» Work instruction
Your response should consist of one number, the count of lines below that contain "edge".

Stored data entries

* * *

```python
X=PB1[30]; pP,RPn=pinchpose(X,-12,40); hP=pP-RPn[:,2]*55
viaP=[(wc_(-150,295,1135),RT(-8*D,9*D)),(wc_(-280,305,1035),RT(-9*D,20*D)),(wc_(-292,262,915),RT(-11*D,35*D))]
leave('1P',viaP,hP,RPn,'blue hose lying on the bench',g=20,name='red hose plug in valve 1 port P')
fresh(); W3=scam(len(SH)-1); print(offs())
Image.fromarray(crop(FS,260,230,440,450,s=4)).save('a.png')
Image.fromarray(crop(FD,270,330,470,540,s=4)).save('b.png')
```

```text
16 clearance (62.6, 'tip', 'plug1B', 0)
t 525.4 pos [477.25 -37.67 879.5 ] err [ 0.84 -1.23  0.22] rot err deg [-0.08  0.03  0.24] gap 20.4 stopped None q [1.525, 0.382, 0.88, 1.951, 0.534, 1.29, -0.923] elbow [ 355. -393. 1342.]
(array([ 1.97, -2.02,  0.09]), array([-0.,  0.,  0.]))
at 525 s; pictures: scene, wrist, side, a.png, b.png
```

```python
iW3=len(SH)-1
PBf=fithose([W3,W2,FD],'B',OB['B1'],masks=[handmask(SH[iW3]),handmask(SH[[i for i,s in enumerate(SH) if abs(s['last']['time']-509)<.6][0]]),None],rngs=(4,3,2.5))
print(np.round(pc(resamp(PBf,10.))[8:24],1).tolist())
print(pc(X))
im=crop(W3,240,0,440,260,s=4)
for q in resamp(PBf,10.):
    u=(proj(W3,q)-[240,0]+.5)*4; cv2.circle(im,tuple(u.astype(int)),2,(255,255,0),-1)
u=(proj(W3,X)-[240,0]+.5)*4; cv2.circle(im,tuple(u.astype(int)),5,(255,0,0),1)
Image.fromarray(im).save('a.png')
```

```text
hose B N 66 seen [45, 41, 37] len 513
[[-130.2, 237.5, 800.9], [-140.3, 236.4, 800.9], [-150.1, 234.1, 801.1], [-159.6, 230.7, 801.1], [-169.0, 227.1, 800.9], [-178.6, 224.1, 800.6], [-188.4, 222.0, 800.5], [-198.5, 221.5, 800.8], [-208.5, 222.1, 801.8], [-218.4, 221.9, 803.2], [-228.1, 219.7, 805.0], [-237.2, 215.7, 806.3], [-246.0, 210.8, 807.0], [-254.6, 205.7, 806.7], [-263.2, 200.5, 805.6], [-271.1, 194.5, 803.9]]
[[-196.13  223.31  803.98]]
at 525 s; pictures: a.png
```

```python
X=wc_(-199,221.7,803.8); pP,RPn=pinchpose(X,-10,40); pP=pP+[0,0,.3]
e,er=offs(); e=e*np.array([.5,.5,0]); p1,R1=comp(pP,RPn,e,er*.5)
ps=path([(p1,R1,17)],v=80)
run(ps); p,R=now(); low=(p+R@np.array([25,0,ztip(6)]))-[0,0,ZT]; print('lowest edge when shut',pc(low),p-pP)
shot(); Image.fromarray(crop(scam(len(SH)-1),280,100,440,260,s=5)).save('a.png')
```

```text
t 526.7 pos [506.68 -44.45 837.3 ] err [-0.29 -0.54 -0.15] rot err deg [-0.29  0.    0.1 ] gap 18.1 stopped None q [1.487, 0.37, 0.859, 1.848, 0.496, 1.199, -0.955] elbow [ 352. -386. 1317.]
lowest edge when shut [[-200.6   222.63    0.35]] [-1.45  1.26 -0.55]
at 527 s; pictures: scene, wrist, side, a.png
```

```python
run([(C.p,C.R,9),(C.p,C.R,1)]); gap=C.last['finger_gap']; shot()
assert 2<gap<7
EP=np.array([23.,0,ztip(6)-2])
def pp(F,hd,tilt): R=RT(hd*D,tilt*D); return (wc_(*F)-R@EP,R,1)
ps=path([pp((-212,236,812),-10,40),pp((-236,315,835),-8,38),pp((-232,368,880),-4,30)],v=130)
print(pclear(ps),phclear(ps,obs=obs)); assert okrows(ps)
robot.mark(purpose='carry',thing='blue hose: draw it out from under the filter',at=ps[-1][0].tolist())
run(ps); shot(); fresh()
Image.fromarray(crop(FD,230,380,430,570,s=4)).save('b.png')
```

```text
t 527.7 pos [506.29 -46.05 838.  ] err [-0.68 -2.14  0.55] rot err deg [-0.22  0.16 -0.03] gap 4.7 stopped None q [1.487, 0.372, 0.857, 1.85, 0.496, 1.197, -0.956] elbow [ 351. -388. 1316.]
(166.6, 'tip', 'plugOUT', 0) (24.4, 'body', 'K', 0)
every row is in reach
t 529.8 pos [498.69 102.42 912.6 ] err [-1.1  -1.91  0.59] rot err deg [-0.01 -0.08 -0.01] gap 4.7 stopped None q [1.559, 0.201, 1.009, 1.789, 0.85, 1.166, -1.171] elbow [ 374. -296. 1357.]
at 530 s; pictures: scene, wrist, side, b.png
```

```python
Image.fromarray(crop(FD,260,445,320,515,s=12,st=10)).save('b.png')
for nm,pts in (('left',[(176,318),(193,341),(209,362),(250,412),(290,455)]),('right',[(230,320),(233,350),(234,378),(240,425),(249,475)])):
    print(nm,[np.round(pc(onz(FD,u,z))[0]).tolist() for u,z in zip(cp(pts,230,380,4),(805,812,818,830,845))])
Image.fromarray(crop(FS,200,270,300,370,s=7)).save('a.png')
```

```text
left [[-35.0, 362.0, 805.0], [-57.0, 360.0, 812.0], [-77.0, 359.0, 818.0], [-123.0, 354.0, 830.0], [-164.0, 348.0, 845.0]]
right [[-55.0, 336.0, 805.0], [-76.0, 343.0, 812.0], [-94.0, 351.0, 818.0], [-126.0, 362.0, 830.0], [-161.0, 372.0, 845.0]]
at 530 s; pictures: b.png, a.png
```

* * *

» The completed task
2